We really enjoy this simple stir-fry. I usually add minced garlic, minced ginger, and any other veggies I happen to have on hand, so it never seems to come out the same way twice. From Bon Appetit, May 1998.
- 8 ounces soba noodles, halved
- 1 tablespoon sesame oil
- 2 tablespoons vegetable oil
- 2 boneless skinless chicken breasts, sliced crosswise into 1/3-inch slices
- 6 green onions, sliced diagonally into 1-inch pieces
- 1 carrot, peeled, thinly sliced diagonally
- 1⁄4 teaspoon crushed red pepper flakes
- 6 tablespoons teriyaki sauce
- Cook noodles in large pot of boiling salted water until just tender.

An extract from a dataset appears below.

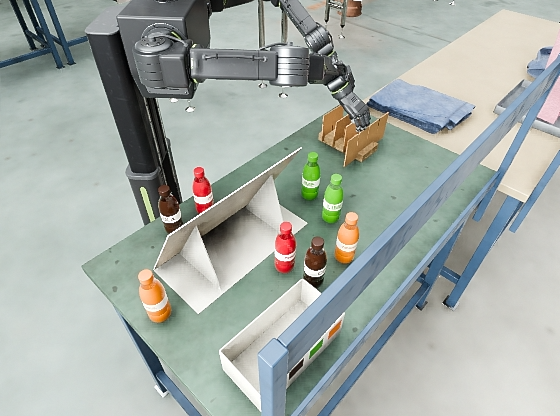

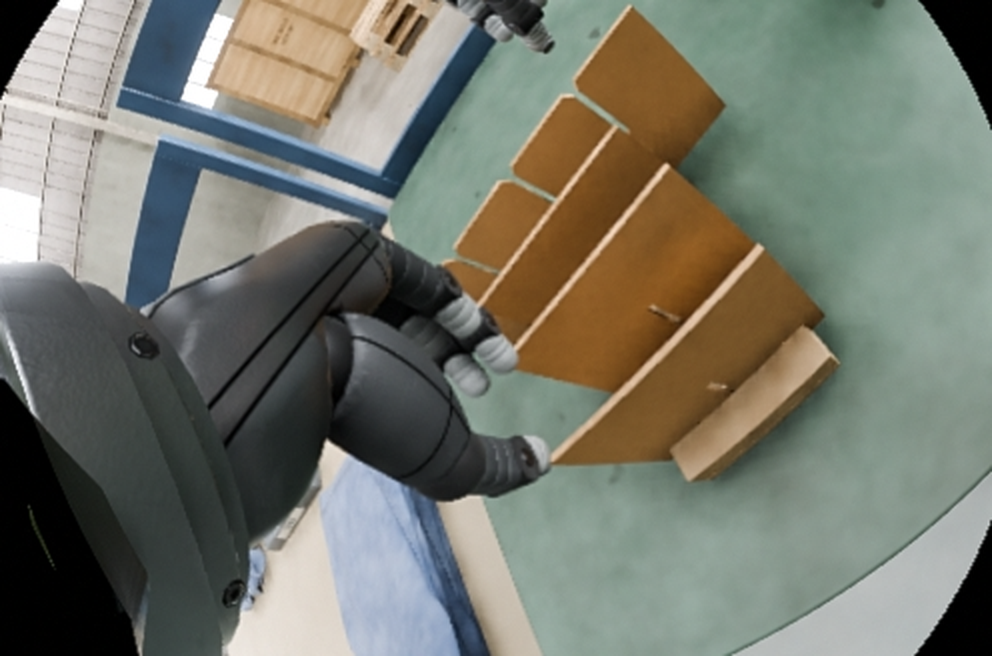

- Drain well; return to pot.
- Add sesame oil and toss to coat.
- Heat vegetable oil in heavy large skillet over high heat.

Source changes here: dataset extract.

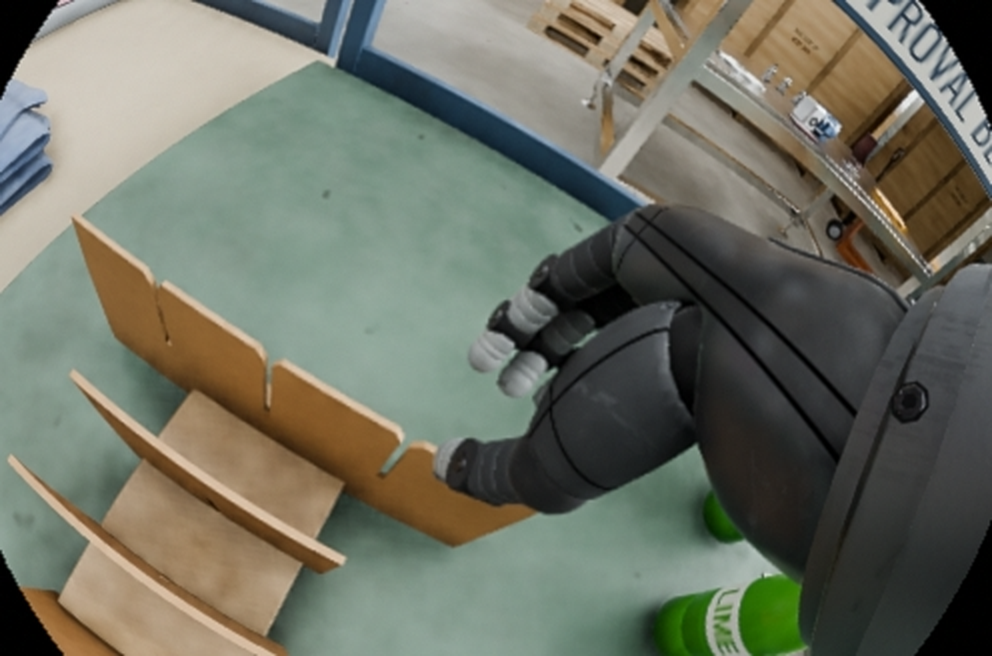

- Sprinkle chicken with salt and pepper.
- Add chicken to skillet and saute until no longer pink, about 2 minutes.
- Add sliced green onions, carrot and crushed red pepper.
- Stir-fry until vegetables are crisp-tender but still bright in color and chicken is cooked through, about 2 minutes longer.
- Add noodles and teriyaki sauce and toss to blend well.